L’Adam, qui avait été conçu à la réplique et à la
ressemblance de D., possédait par conséquent
un QI supérieur même à celui d’Einstein; les Textes nous disent, qu’il
était en mesure de voir jusqu’à l’extrémité du monde, donc, aussi, jusqu’à la fin des temps. Sa vision limpide
de l’espace-temps; lui-même étant matière animée et pensante grâce au souffle
divin, lui interdisait de commettre une erreur aussi grossière que de désigner
le loup, « agneau ». Il savait que toute
erreur de désignation pouvait entrainer le monde au chaos originel ; son choix
de nom pour les êtres animés se devait d’être parfait. Et surtout immuable. Le
chien,chien, sera chien et s’appellera « chien » pour toujours, et surtout, se
verra attribuer la mission d’un chien, afin qu’il soit et demeure dans le rôle
qui lui était imparti, et afin que l’ordre règne dans l’univers.

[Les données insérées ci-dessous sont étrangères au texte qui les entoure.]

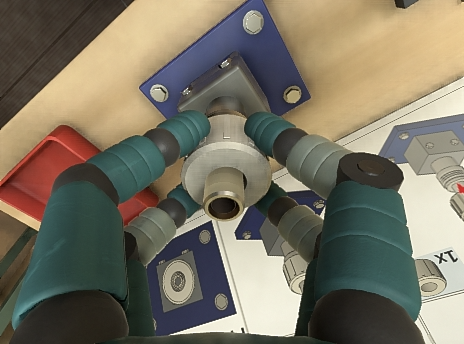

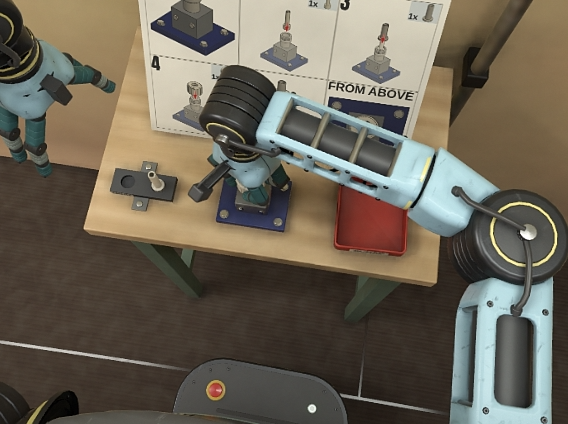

D. se place en retrait et observe avec bienveillance l'Adam,
l’être créé à Sa Ressemblance, nommer les créatures vivantes créées par Lui,
non pas, parce qu’Il n’a pas le pouvoir/savoir de le faire, mais pour laisser à
l’homme le soin de diriger le monde qu’il n’a pas construit, et de tenter d'y installer une certaine harmonie.

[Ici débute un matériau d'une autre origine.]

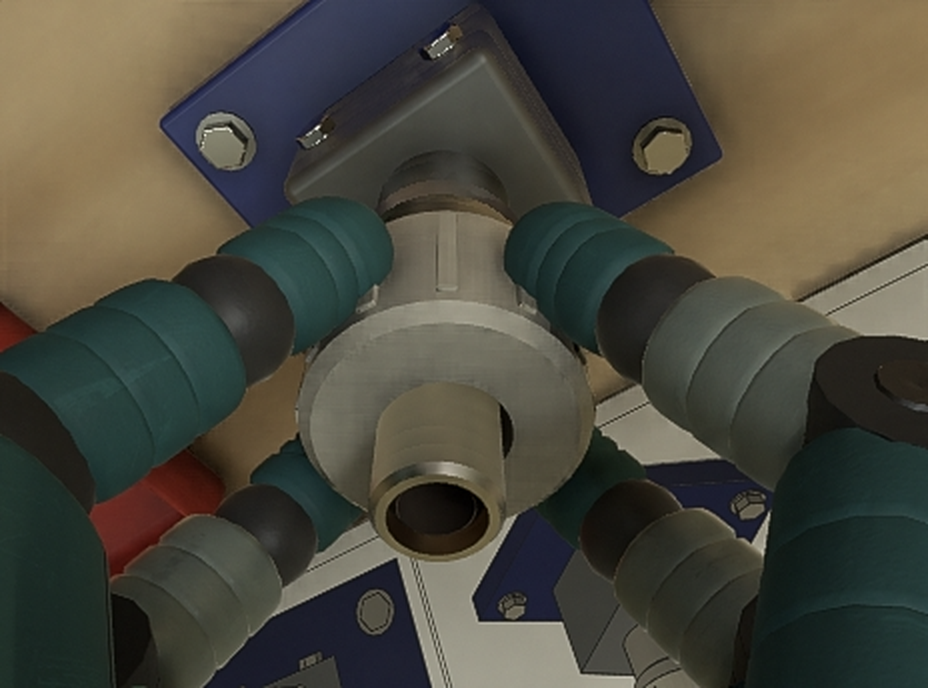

Adam, en véritable superman, accomplit la tâche de départ qui
consiste à compléter l’œuvre divine en mettant de l'ordre dans l’Univers, qui
vient tout juste de naître, en désignant les choses par leur nom, donc, en
plaçant chaque chose et chaque être à sa place. Les aléas de l’histoire et la
stupidité des hommes vont entrainer une confusion entre le nom et la chose désignée : l’amour
devient perversion, le pouvoir qui se doit d’être au service du
peuple, l’asservit et l’humilie, d’où désordre et misère. Arrive Confucius qui
nous dit que dans une société imparfaite, l’important est : « de rectifier les
noms » … qui se sont pervertis.
Adam a fait du bon boulot ; la meilleure preuve, D. l’a
laissé faire sans intervenir. Il le récompense même pour ce travail en lui
fabriquant une compagne.
Une question demeure irrésolue: en quelle langue Adam désigne
t-il les animaux ?
La tradition juive voit dans l’hébreu, la langue originelle
qui donna naissance aux autres langues. Une étroite parenté entre l’hébreu et
les autres langues a pu être constatée entre les termes se rapportant aux
éléments dont l’usage était connu aux stades primitifs
de la civilisation : nom des planètes et des astres, nom des minéraux, nom des
plantes, désignation des êtres humains (âge, sexe, parties du corps, famille et
parenté), désignation de l’espace et du temps, des nombres et des mesures,
désignation des métiers ou activités primaires, de la guerre et des armes et, bien entendu … nom des animaux. La démonstration
serait longue et n’apporte rien à notre sujet. Il est donc plus que vraisemblable
qu’Adam ait nommé les animaux en hébreu.
Mais ce sont là des
chinoiseries juives. Une chose est certaine: Confucius s’inscrit en droite
ligne de l’Adam pointilleux dans la désignation des choses et des êtres pour
qu’un minimum d’ordre règne dans l’univers. Il faut rectifier les noms !!